Tropes are important to readers because they serve as a jumping-off point for them, and, If utilised properly in a book, could encourage readers to pick it up and share the word with their community.


Below is a list of the most popular romance tropes in literature and a few recommendations to kick-start your reading journey.

Romance Novel Tropes

1. Enemies To Lovers Trope.

This is perhaps the most popular trope. For enemies-to-lovers trope, the protagonists start off hating each other. They usually quarrel, go out of their way to cause trouble, and don’t mind sabotaging the other’s plans.

The turning point where they become tired of the feud and realise that it’s no longer hate fuelling their actions, but something deeper is usually clear to see—especially when it is in the first-person POV.

The enemies-to-lovers trope can be seen in classics such as Pride and Prejudice by Jane Austen and contemporary romances like Under One Roof by Ali Hazelwood.

2. Friends to Lovers Trope.

This is the opposite of enemies-to-lovers trope. In this case, they might have been friends for a long time and the book starts off with them discovering that their feelings have morphed into something bigger.

It’s always exhilarating watching their feelings evolve into this very uncomfortable thing in the room. Books like these are usually tension-packed, and the remodeling of their relationship dynamic is always heartfelt and considerate.

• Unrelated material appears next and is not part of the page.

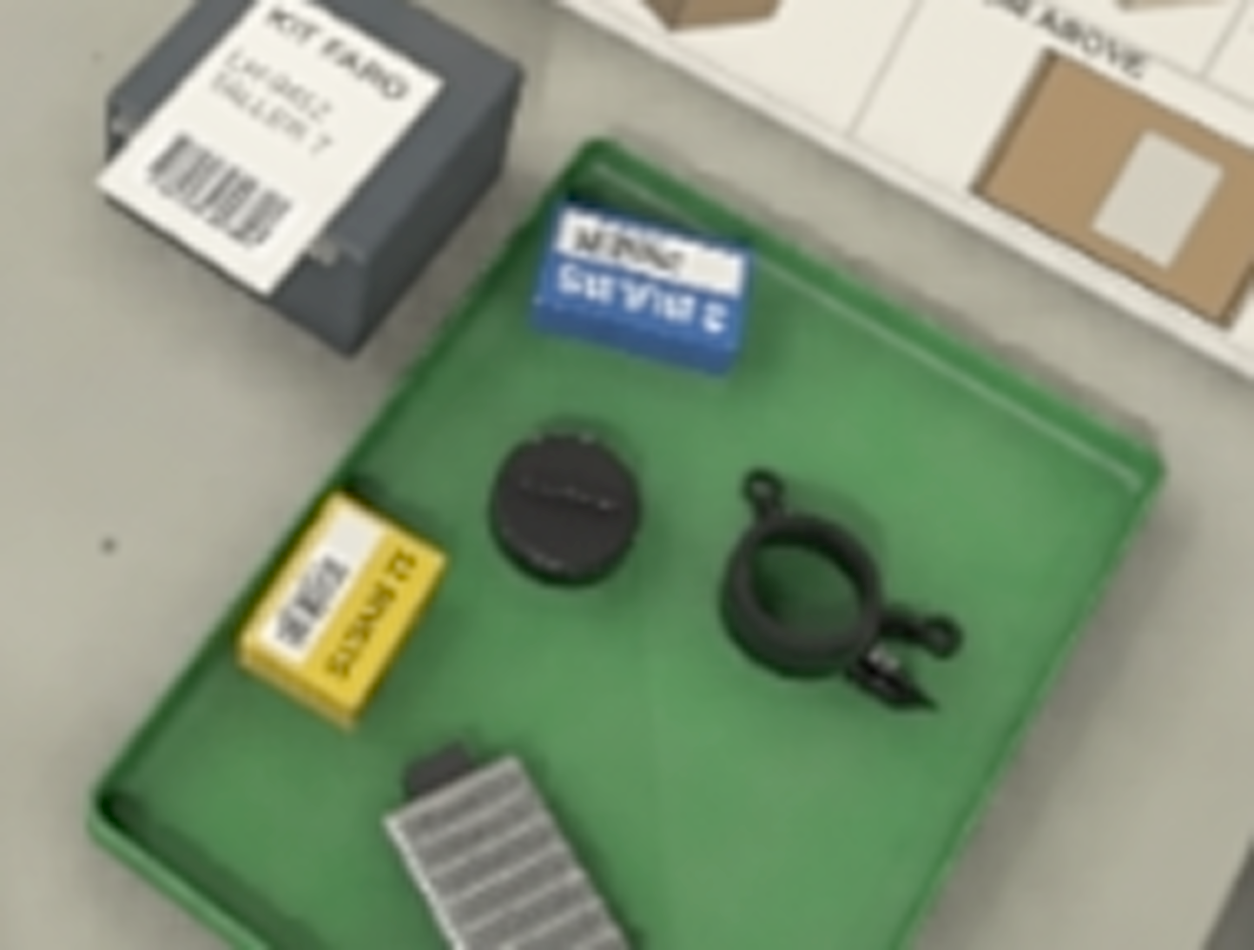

Popular examples include: Wanna Bet? by Talia Hibbert; Irresponsible Puckboy by Eden Finley and Saxon James; The Fire Between High & Lo by Brittainy Cherry; and People We Meet On Vacation by Emily Henry

3. Rivals Trope.

The rivals trope comes to play when the protagonists are on opposing sides of something: it could be a contest, their businesses, or competing in their workplace for a promotion. A popular young-adult romance novel with this trope is Made in Korea by Sarah Suk and The Holiday Switch by Tif Marcelo.

4. Co-workers Trope.

The co-workers trope is another very popular trope and has inspired popular books like The Hating Game by Sally Thorne that was adapted into a movie in 2021.

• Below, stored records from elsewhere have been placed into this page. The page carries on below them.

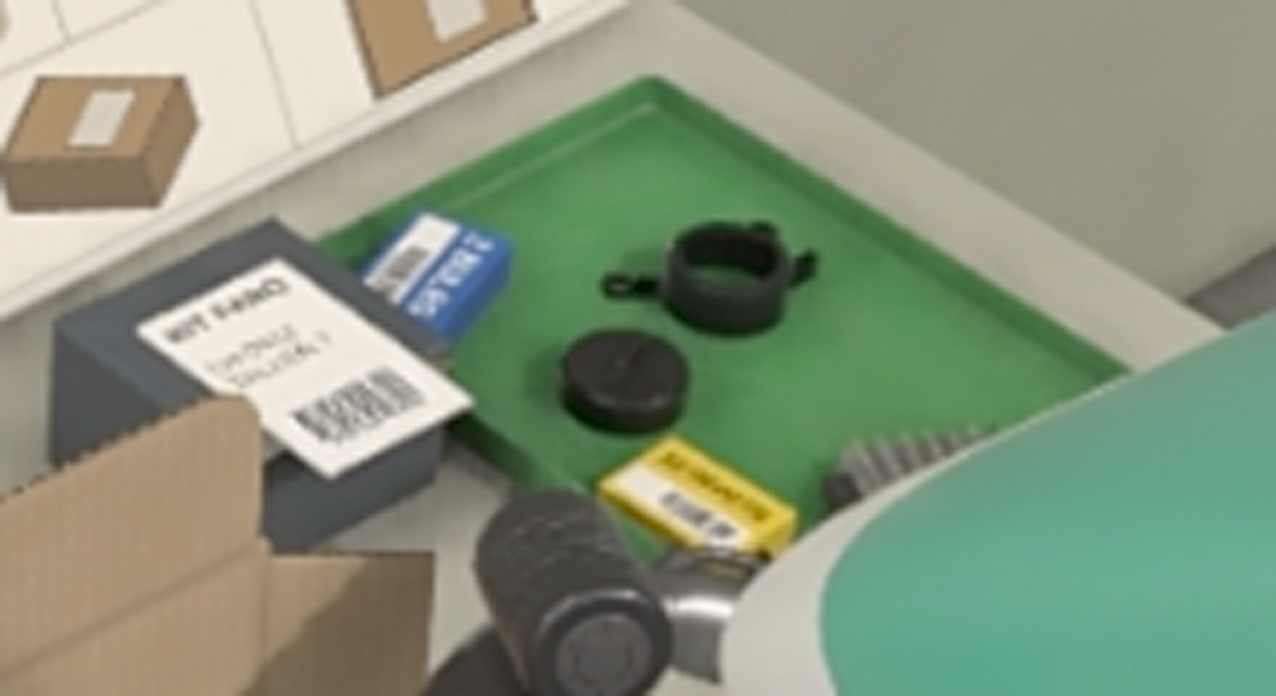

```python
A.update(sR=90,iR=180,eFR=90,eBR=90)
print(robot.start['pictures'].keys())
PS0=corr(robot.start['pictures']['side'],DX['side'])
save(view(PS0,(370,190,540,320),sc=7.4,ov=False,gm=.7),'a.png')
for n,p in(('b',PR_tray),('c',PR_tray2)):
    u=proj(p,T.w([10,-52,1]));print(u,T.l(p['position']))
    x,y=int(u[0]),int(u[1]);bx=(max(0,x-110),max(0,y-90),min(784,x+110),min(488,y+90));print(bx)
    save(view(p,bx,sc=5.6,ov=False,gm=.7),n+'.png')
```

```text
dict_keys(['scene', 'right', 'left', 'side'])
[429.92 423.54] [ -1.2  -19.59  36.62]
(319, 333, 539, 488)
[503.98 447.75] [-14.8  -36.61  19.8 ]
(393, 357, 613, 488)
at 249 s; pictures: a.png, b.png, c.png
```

Typically, the protagonists would be working together in some capacity and might be hesitant about breaching company fraternization policies and what not.

The co-workers trope is characterised by longing looks, hidden glances and secret meetups.

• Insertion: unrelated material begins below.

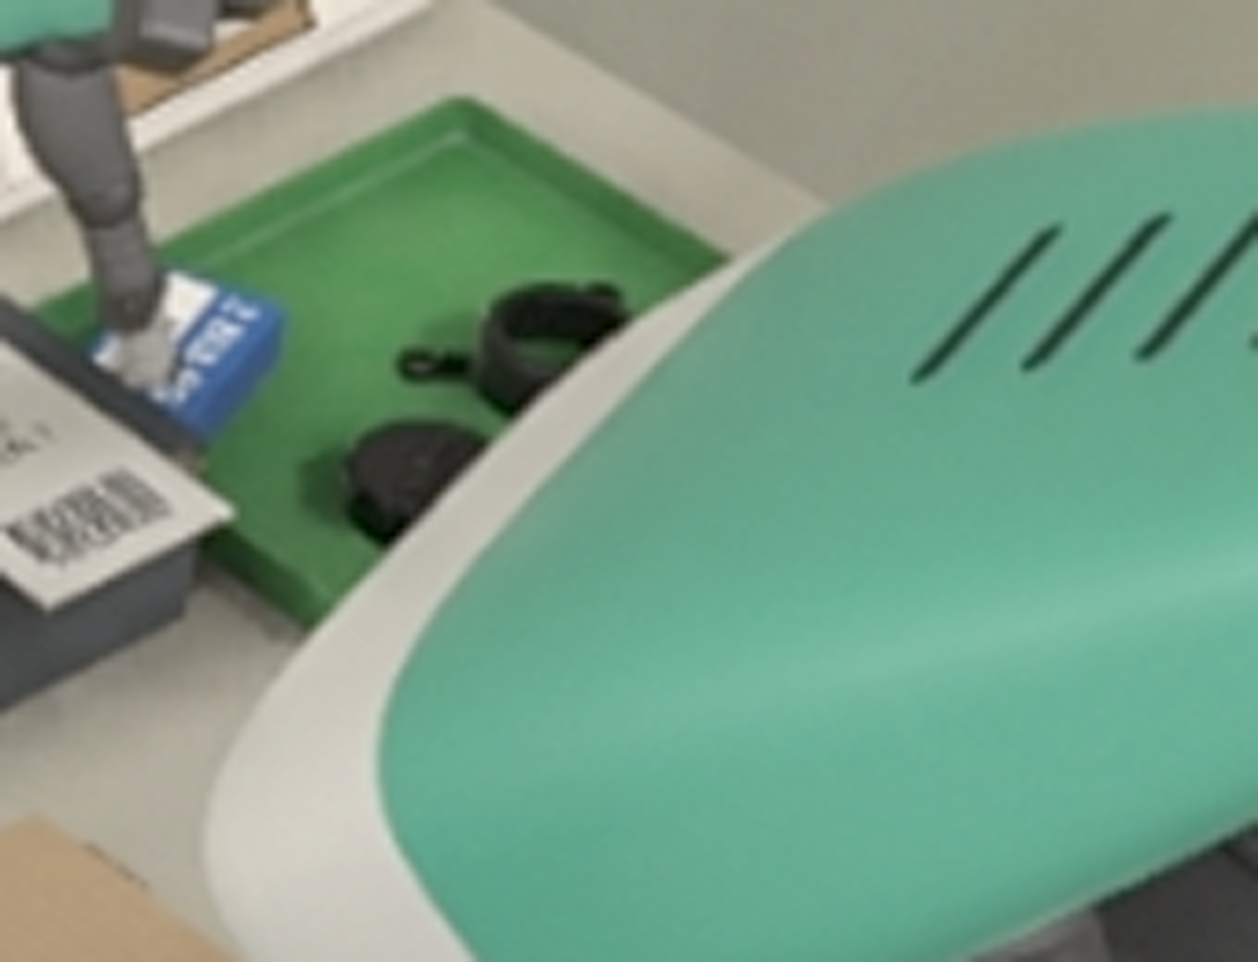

5. Forced Proximity Trope.

This is when the protagonists are forced to be close to each other for a period of time. They usually emerge in love at the end of their stay, but the first encounter is usually hellish and trying on them.

They could have been forced to be together because of an illness; a work-trip they can’t back out of; a double booking that led them to living together; a weather problem; an elevator malfunction; or they become co-inheritors of a property.

A popular example of a book with the forced proximity is Under One Roof by Ali Hazelwood (co-inheritors) and The Flat Share by Beth O’Leary (forced cohabitation).

6. Destiny/Mates Trope.

The destiny/mates trope features characters that believe they were made because of each other. Some authors even go as far as making it so that their characters cannot copulate or have any type of romantic relationship with anybody except their mate.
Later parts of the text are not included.